Album: Angel Olsen – Big Time review

by Philip Moss

Angel Olsen sets big wheels a-turnin’ as she defines the alt-country hybrid album

‘I wanna go home – go back to small things – I don’t belong here,’ she aches on Go Home. And after the synth-enveloping bombast of 2019’s All Mirrors, it’s a metaphor that rings true throughout this special sixth long player.

Everything about this record feels right – the muted sepia of the album cover; the playfulness of the typography; the press shots that capture Olsen looking and feeling at one – and it comes through in her songwriting. 

The tone is set by All The Good Times – and producer, Jonathan Wilson (Father John Misty, Conor Oberst), captures it perfectly – as the opening notes of moaning organ make way for technicolour guitars lifted straight from George Harrison’s All Things Must Pass. But this is by no means a nostalgic sounding or feeling record. Filled with heart, it’s a defining alt-country hybrid that affirms Olsen as one of the most important songwriters of our times – a record that, if it was released by Bob Dylan or John Prine, would be, and – don’t get me wrong – still should be labelled a modern classic. 

Big Time certainly shifts through the emotional spectrum. The title track’s a rollicking number that sets the big wheels of her current state of happiness a-turnin’, as the chorus builds to, ‘I’m living, I’m loving, I’ve loved long before / I’m loving you big time, I’m loving you more!’  Dream Thing examines the baggage and torment of an old relationship transitioning into the early moments of excitement of a new one. While at the more mournful end, Ghost On also looks to the past – questioning (and over questioning) as to whether a broken heart can ever heart heal, and if it’s part of the human condition to accept the ‘good thing(s)’ that come to us. 
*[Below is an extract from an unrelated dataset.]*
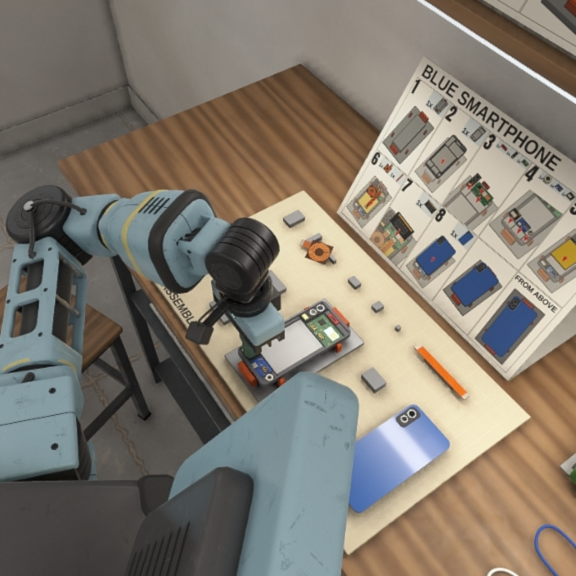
Sometimes you have to take a step off the right path in order to realise what was so perfect about it. On All Mirrors, the North Carolinian stated that other people had their ‘hands in the pot,’ which separated her from the songs. So after what felt like an overt attempt to reach the ‘big time’, Angel Olsen has ironically found it – on a record with that very title – simply by being herself.